The US launched an invasion of the Philippines in October 1944. The following month, it dispatched a naval armada to the archipelago, which engaged with its Japanese adversary in the largest sea-borne battles of World War II. Amid a crisis of the fascist regimes internationally, and widespread local hostility to the Japanese occupation, the US troops made rapid advances.

100 years ago: British arrest Irish nationalist leaders in Dublin

On January 31, 1920, units of the British Army and the Royal Irish Constabulary (RIC) arrested seven recently elected members of the Dublin City Council, all supporters of the Irish nationalist movement Sinn Fein, which advocated the independence of Ireland from the United Kingdom. On the previous day, Irish nationalist flags had been flown from the city council building. The British arrested another 18 Sinn Fein leaders throughout Ireland.

The nationalist Irish Republican Army had been fighting an insurgent war against the British since 1919, known as the Irish War of Independence. This included attacks on outposts of the RIC, primarily in the provinces. The War of Independence was also marked by strikes against key British-controlled infrastructure such as the railways.

The response of the British was to form a special terrorist unit of the RIC, comprised primarily of unemployed soldiers recruited from England and Scotland. Activated in January 1920, the units came to be known as the “Black and Tans” from the color of their uniforms. The Black and Tans conducted reprisals for IRA attacks, with the tacit approval of British authorities. These included the burning of houses, farms, and businesses of suspected nationalist sympathizers, as well as rape and extrajudicial killings.
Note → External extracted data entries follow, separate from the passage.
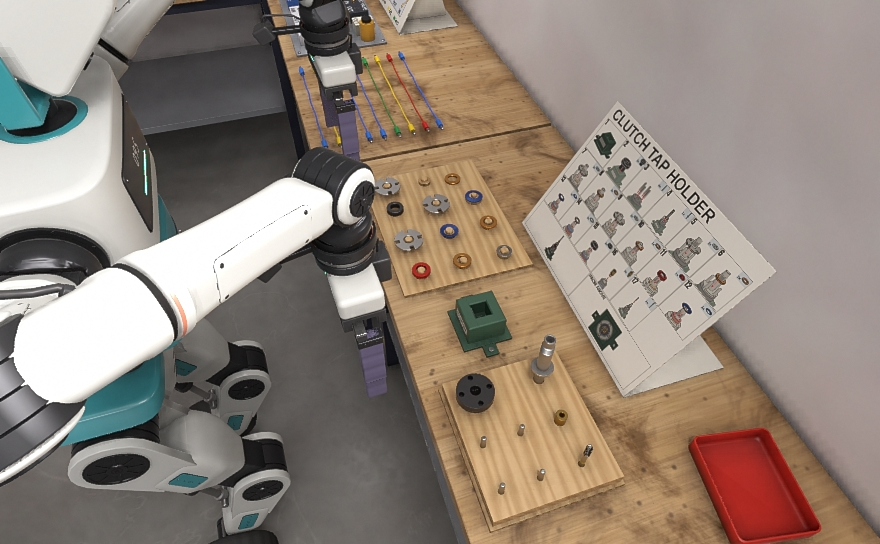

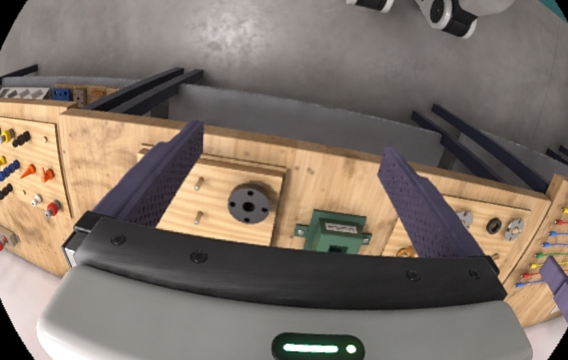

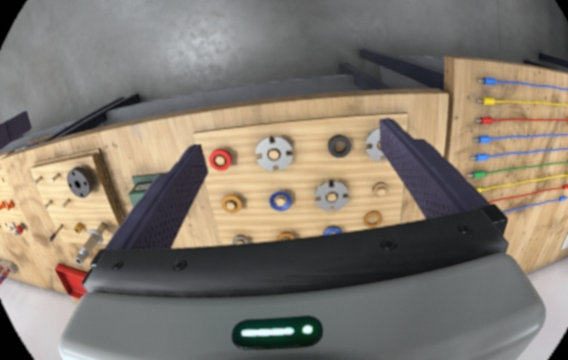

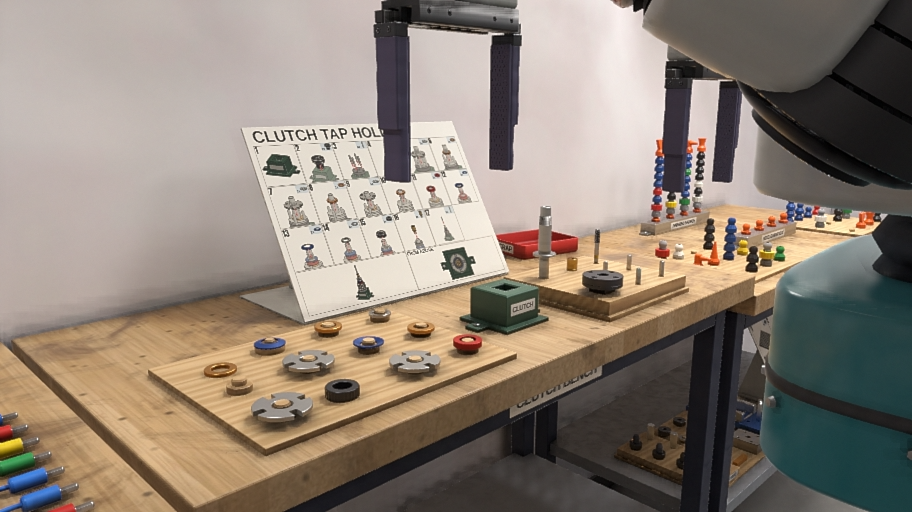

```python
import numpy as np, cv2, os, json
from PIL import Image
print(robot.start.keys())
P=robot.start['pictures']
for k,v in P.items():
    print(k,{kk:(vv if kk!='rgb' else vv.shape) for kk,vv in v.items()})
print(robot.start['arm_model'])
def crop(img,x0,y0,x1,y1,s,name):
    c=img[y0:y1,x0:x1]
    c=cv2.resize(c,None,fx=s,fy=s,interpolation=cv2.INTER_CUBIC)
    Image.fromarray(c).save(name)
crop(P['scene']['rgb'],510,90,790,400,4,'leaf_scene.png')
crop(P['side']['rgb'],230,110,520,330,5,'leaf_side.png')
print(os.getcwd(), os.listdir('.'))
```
The Black and Tans killed hundreds, and became notorious for acts of willful barbarism, such as burning down the cottages of small farmers—sometimes with the residents inside—and the destruction of factories, which put thousands out of work. The ferocious repression only produced a deep and abiding hatred of British imperialism in the Irish population, commemorated by the famous song, “Come out ye Black and Tans.”